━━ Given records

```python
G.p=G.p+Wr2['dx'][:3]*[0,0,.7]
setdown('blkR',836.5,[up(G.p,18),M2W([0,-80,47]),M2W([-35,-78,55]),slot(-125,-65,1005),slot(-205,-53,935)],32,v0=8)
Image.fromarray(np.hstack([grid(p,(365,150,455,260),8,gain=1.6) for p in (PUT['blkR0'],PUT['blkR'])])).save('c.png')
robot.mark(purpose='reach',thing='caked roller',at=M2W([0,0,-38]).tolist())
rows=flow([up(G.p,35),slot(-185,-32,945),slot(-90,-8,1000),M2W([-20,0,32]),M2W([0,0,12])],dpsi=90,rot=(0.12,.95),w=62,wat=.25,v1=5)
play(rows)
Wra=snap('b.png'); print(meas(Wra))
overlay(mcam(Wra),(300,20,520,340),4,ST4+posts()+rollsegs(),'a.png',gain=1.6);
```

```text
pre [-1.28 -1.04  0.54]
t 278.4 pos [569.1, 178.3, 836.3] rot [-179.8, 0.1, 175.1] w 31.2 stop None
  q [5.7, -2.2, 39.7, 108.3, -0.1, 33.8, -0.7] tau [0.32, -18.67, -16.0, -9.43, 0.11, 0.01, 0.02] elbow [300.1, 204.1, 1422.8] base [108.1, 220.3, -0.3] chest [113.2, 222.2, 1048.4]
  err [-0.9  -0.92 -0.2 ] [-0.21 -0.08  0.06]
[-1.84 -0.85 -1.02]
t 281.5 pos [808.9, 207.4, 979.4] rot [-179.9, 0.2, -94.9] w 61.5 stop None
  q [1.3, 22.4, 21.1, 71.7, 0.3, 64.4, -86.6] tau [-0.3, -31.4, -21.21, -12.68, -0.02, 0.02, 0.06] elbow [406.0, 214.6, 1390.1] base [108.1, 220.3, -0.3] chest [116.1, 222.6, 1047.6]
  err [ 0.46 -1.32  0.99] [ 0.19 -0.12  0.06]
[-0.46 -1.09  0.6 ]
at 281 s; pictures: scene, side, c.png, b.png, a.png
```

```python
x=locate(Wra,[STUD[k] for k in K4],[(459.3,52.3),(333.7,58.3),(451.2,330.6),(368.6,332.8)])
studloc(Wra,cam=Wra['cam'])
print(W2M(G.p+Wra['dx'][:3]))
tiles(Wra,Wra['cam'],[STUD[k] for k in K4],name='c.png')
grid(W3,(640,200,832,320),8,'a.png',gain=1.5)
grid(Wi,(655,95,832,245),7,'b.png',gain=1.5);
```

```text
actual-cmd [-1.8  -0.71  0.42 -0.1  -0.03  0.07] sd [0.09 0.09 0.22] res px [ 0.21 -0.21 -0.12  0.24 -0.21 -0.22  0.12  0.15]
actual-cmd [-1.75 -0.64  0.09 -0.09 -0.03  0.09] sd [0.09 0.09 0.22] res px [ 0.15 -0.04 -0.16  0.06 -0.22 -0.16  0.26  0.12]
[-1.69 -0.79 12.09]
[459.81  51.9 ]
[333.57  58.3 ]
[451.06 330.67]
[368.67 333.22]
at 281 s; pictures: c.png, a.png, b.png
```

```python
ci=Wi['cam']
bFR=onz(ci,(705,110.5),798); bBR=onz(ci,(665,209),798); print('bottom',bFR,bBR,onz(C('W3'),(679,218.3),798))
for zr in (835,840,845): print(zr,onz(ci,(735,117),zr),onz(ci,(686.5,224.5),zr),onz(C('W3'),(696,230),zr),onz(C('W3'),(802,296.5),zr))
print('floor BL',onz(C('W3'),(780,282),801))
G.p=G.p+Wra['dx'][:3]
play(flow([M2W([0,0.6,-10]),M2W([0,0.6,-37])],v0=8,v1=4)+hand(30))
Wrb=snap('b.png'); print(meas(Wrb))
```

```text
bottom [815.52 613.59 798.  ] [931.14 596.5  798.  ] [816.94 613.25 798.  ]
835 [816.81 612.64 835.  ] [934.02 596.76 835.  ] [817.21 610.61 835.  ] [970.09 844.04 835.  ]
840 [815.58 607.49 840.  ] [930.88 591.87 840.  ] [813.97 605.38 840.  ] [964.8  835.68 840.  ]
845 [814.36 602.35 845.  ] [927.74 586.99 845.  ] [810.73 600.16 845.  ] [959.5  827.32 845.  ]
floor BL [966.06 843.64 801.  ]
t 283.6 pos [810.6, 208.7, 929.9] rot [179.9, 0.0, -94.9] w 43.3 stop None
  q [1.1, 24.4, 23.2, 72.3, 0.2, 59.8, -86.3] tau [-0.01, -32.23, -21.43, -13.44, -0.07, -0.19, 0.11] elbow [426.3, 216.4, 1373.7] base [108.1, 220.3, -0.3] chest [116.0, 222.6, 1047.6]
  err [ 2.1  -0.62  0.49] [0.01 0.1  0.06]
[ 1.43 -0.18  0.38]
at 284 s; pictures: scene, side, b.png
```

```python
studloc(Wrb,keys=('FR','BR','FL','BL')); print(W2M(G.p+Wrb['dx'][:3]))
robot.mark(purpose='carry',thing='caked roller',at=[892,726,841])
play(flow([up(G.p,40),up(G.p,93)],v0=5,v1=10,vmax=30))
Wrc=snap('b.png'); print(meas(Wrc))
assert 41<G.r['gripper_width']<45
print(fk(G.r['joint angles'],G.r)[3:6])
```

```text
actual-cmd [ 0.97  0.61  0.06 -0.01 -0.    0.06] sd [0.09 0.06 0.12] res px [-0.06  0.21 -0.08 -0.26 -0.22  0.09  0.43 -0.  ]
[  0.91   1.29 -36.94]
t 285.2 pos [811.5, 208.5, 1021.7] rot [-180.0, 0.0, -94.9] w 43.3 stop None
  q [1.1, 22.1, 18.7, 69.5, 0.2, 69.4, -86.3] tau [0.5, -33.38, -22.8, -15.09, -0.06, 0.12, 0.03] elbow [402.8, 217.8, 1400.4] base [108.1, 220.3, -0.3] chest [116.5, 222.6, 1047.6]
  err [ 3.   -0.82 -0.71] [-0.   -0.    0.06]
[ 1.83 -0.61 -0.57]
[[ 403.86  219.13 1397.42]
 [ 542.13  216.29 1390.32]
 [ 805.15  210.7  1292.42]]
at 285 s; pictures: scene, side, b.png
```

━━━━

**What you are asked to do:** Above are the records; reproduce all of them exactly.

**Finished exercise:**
```python
G.p=G.p+Wr2['dx'][:3]*[0,0,.7]
setdown('blkR',836.5,[up(G.p,18),M2W([0,-80,47]),M2W([-35,-78,55]),slot(-125,-65,1005),slot(-205,-53,935)],32,v0=8)
Image.fromarray(np.hstack([grid(p,(365,150,455,260),8,gain=1.6) for p in (PUT['blkR0'],PUT['blkR'])])).save('c.png')
robot.mark(purpose='reach',thing='caked roller',at=M2W([0,0,-38]).tolist())
rows=flow([up(G.p,35),slot(-185,-32,945),slot(-90,-8,1000),M2W([-20,0,32]),M2W([0,0,12])],dpsi=90,rot=(0.12,.95),w=62,wat=.25,v1=5)
play(rows)
Wra=snap('b.png'); print(meas(Wra))
overlay(mcam(Wra),(300,20,520,340),4,ST4+posts()+rollsegs(),'a.png',gain=1.6);
```

```text
pre [-1.28 -1.04  0.54]
t 278.4 pos [569.1, 178.3, 836.3] rot [-179.8, 0.1, 175.1] w 31.2 stop None
  q [5.7, -2.2, 39.7, 108.3, -0.1, 33.8, -0.7] tau [0.32, -18.67, -16.0, -9.43, 0.11, 0.01, 0.02] elbow [300.1, 204.1, 1422.8] base [108.1, 220.3, -0.3] chest [113.2, 222.2, 1048.4]
  err [-0.9  -0.92 -0.2 ] [-0.21 -0.08  0.06]
[-1.84 -0.85 -1.02]
t 281.5 pos [808.9, 207.4, 979.4] rot [-179.9, 0.2, -94.9] w 61.5 stop None
  q [1.3, 22.4, 21.1, 71.7, 0.3, 64.4, -86.6] tau [-0.3, -31.4, -21.21, -12.68, -0.02, 0.02, 0.06] elbow [406.0, 214.6, 1390.1] base [108.1, 220.3, -0.3] chest [116.1, 222.6, 1047.6]
  err [ 0.46 -1.32  0.99] [ 0.19 -0.12  0.06]
[-0.46 -1.09  0.6 ]
at 281 s; pictures: scene, side, c.png, b.png, a.png
```

```python
x=locate(Wra,[STUD[k] for k in K4],[(459.3,52.3),(333.7,58.3),(451.2,330.6),(368.6,332.8)])
studloc(Wra,cam=Wra['cam'])
print(W2M(G.p+Wra['dx'][:3]))
tiles(Wra,Wra['cam'],[STUD[k] for k in K4],name='c.png')
grid(W3,(640,200,832,320),8,'a.png',gain=1.5)
grid(Wi,(655,95,832,245),7,'b.png',gain=1.5);
```

```text
actual-cmd [-1.8  -0.71  0.42 -0.1  -0.03  0.07] sd [0.09 0.09 0.22] res px [ 0.21 -0.21 -0.12  0.24 -0.21 -0.22  0.12  0.15]
actual-cmd [-1.75 -0.64  0.09 -0.09 -0.03  0.09] sd [0.09 0.09 0.22] res px [ 0.15 -0.04 -0.16  0.06 -0.22 -0.16  0.26  0.12]
[-1.69 -0.79 12.09]
[459.81  51.9 ]
[333.57  58.3 ]
[451.06 330.67]
[368.67 333.22]
at 281 s; pictures: c.png, a.png, b.png
```

```python
ci=Wi['cam']
bFR=onz(ci,(705,110.5),798); bBR=onz(ci,(665,209),798); print('bottom',bFR,bBR,onz(C('W3'),(679,218.3),798))
for zr in (835,840,845): print(zr,onz(ci,(735,117),zr),onz(ci,(686.5,224.5),zr),onz(C('W3'),(696,230),zr),onz(C('W3'),(802,296.5),zr))
print('floor BL',onz(C('W3'),(780,282),801))
G.p=G.p+Wra['dx'][:3]
play(flow([M2W([0,0.6,-10]),M2W([0,0.6,-37])],v0=8,v1=4)+hand(30))
Wrb=snap('b.png'); print(meas(Wrb))
```

```text
bottom [815.52 613.59 798.  ] [931.14 596.5  798.  ] [816.94 613.25 798.  ]
835 [816.81 612.64 835.  ] [934.02 596.76 835.  ] [817.21 610.61 835.  ] [970.09 844.04 835.  ]
840 [815.58 607.49 840.  ] [930.88 591.87 840.  ] [813.97 605.38 840.  ] [964.8  835.68 840.  ]
845 [814.36 602.35 845.  ] [927.74 586.99 845.  ] [810.73 600.16 845.  ] [959.5  827.32 845.  ]
floor BL [966.06 843.64 801.  ]
t 283.6 pos [810.6, 208.7, 929.9] rot [179.9, 0.0, -94.9] w 43.3 stop None
  q [1.1, 24.4, 23.2, 72.3, 0.2, 59.8, -86.3] tau [-0.01, -32.23, -21.43, -13.44, -0.07, -0.19, 0.11] elbow [426.3, 216.4, 1373.7] base [108.1, 220.3, -0.3] chest [116.0, 222.6, 1047.6]
  err [ 2.1  -0.62  0.49] [0.01 0.1  0.06]
[ 1.43 -0.18  0.38]
at 284 s; pictures: scene, side, b.png
```

```python
studloc(Wrb,keys=('FR','BR','FL','BL')); print(W2M(G.p+Wrb['dx'][:3]))
robot.mark(purpose='carry',thing='caked roller',at=[892,726,841])
play(flow([up(G.p,40),up(G.p,93)],v0=5,v1=10,vmax=30))
Wrc=snap('b.png'); print(meas(Wrc))
assert 41<G.r['gripper_width']<45
print(fk(G.r['joint angles'],G.r)[3:6])
```

```text
actual-cmd [ 0.97  0.61  0.06 -0.01 -0.    0.06] sd [0.09 0.06 0.12] res px [-0.06  0.21 -0.08 -0.26 -0.22  0.09  0.43 -0.  ]
[  0.91   1.29 -36.94]
t 285.2 pos [811.5, 208.5, 1021.7] rot [-180.0, 0.0, -94.9] w 43.3 stop None
  q [1.1, 22.1, 18.7, 69.5, 0.2, 69.4, -86.3] tau [0.5, -33.38, -22.8, -15.09, -0.06, 0.12, 0.03] elbow [402.8, 217.8, 1400.4] base [108.1, 220.3, -0.3] chest [116.5, 222.6, 1047.6]
  err [ 3.   -0.82 -0.71] [-0.   -0.    0.06]
[ 1.83 -0.61 -0.57]
[[ 403.86  219.13 1397.42]
 [ 542.13  216.29 1390.32]
 [ 805.15  210.7  1292.42]]
at 285 s; pictures: scene, side, b.png
```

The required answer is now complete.